Es handelt sich um sehr viel Geld in sehr kurzer Zeit. Wie soll das finanziert werden?

In der Tat: Die Wiederherstellung der Verteidigungsfähigkeit ist teuer. Aber was ist die Alternative? Sicherheit ist die Grundvoraussetzung für Freiheit, Stabilität und Wohlstand. Es ist deshalb besorgniserregend, dass in einem der wohlhabendsten Länder der Welt überhaupt darüber diskutiert wird, ob ein Verteidigungsbudget von einem Prozent des BIP zu hoch sei – während andere Staaten, darunter viele unserer Nachbarn, heute zwei bis drei Prozent aufwenden.

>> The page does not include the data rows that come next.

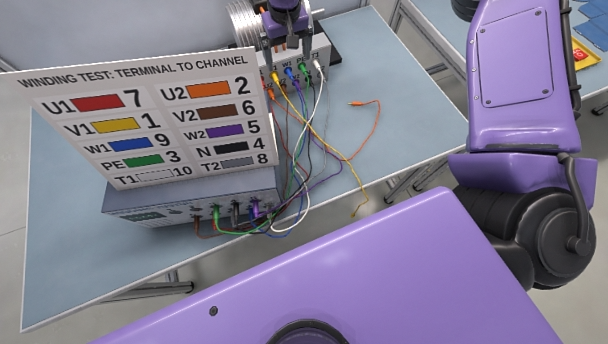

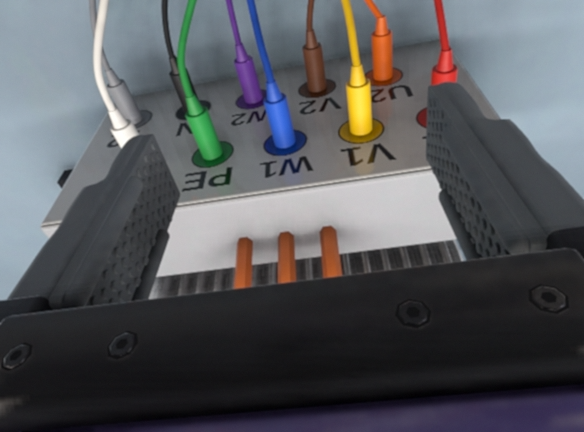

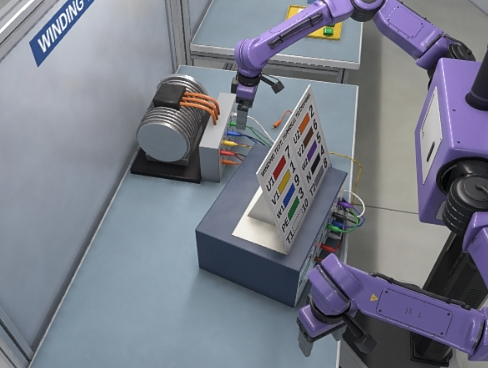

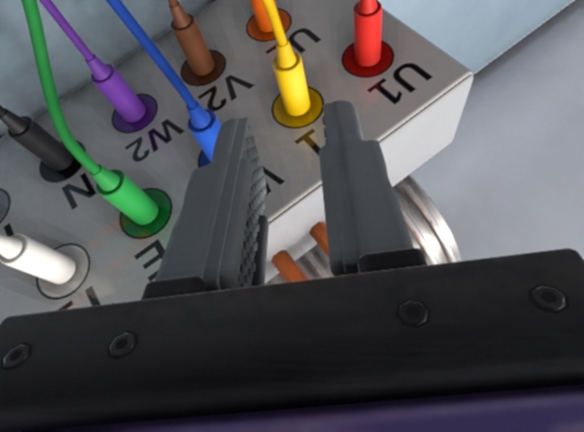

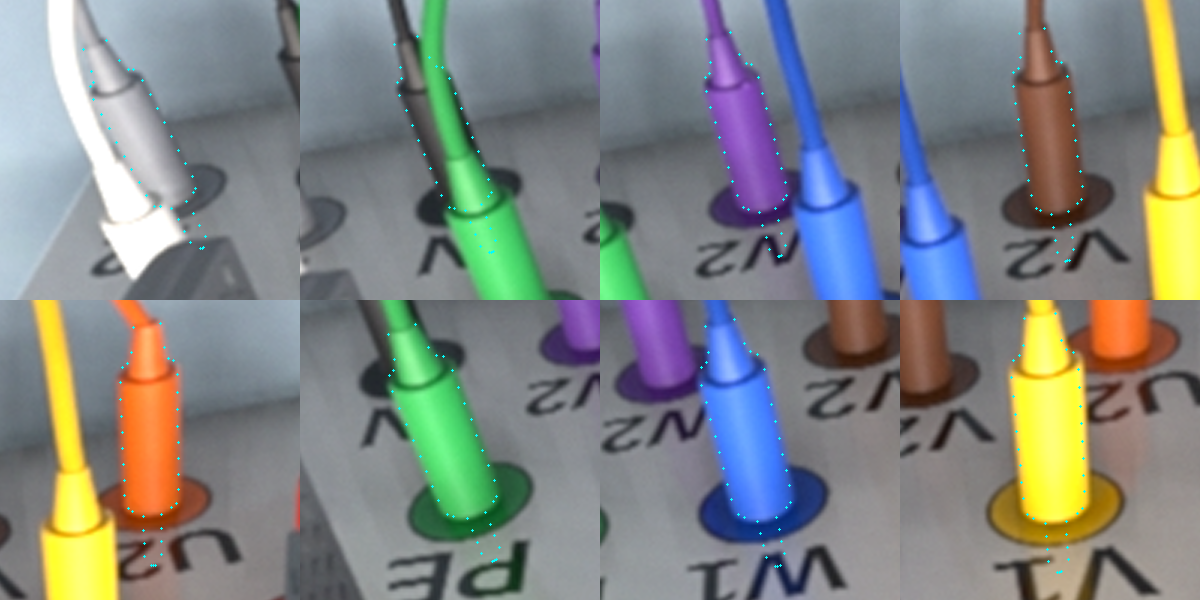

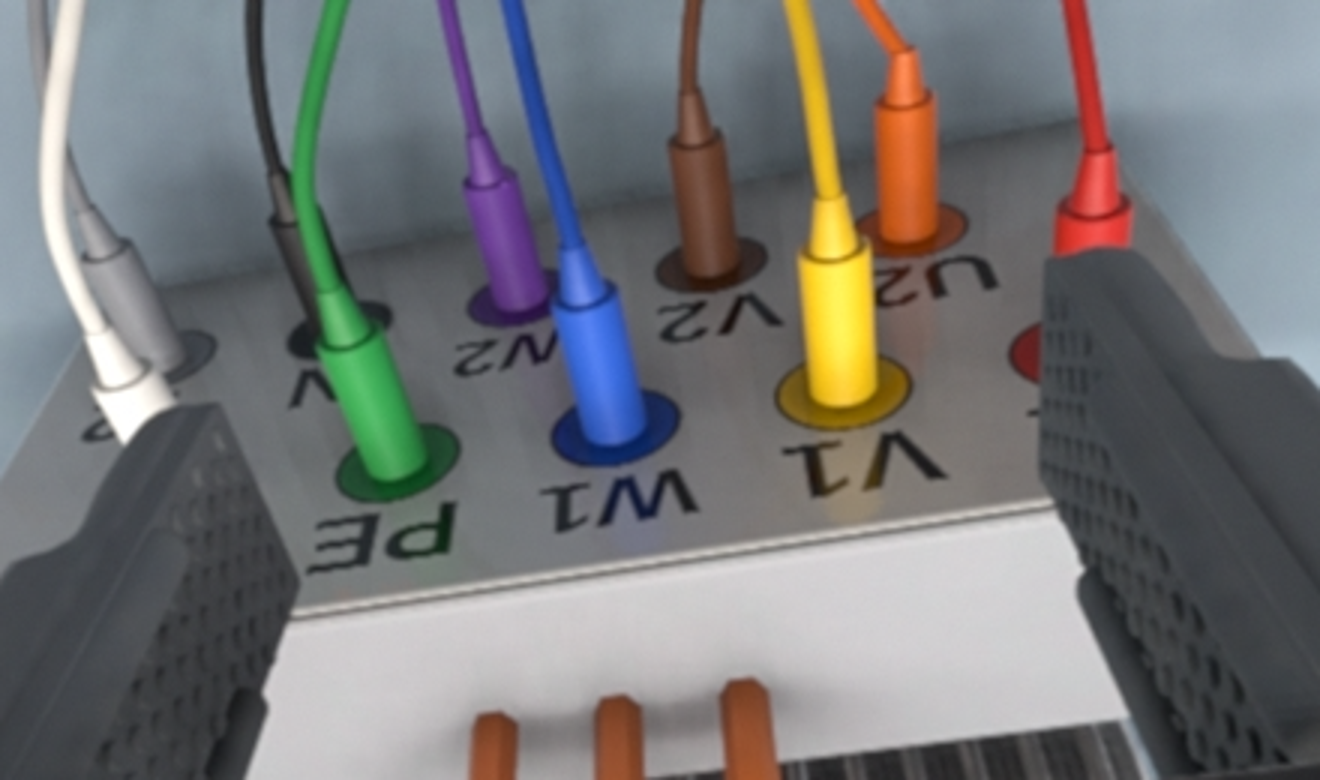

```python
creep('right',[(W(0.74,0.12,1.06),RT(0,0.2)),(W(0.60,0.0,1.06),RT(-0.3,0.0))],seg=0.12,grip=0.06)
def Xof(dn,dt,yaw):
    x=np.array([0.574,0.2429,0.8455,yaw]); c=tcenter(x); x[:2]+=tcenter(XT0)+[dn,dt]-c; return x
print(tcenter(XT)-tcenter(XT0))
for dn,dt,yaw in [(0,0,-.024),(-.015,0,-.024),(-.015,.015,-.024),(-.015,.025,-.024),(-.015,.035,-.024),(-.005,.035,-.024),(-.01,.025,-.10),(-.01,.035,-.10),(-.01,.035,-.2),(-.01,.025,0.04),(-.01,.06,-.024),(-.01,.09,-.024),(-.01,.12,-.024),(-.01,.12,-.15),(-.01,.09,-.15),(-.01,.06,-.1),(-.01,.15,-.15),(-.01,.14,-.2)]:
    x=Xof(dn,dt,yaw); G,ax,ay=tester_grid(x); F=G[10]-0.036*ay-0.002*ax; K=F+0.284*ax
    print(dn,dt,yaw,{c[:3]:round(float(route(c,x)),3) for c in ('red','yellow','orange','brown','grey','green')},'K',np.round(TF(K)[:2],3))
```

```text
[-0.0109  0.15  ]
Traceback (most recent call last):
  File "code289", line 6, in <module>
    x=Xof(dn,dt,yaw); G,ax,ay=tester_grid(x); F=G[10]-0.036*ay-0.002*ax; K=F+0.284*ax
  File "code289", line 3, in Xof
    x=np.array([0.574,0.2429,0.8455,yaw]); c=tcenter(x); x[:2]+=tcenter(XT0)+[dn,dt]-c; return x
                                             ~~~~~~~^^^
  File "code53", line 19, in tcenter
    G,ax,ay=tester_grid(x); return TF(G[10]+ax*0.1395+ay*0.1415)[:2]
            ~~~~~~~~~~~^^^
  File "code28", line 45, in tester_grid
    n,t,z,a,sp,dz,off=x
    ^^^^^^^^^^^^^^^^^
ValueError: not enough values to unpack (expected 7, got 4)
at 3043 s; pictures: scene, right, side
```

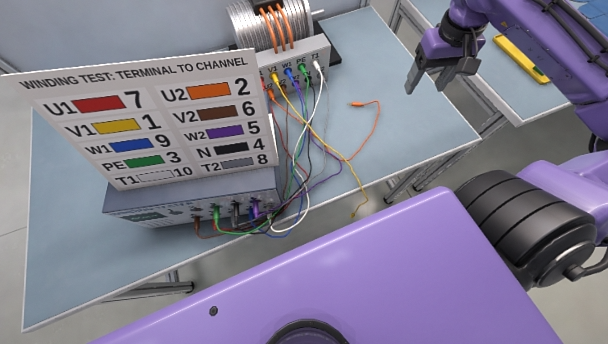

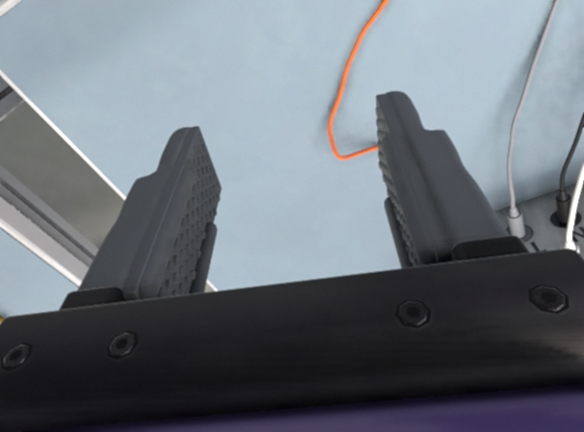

Die Bevölkerung hat zunehmend erkannt: Sicherheit gibt es nicht zum Nulltarif. Eine nachhaltige Erhöhung der Verteidigungsausgaben ist unumgänglich – und sie muss weit über ein Prozent des BIP hinausgehen. Diese Erhöhung sollte aber nicht über neue Schulden finanziert werden, sondern im Rahmen der bestehenden Schuldenbremse erfolgen – durch eine strategische Umverteilung innerhalb des Bundeshaushalts. In anderen Bereichen sind die Ausgaben in den letzten Jahren exponentiell gestiegen – es ist Zeit, die Prioritäten neu zu ordnen.

Kurzum: Die Schweiz kann sich eine schwache Armee nicht leisten. Es ist höchste Zeit zu handeln – entschlossen, langfristig und finanziell glaubwürdig.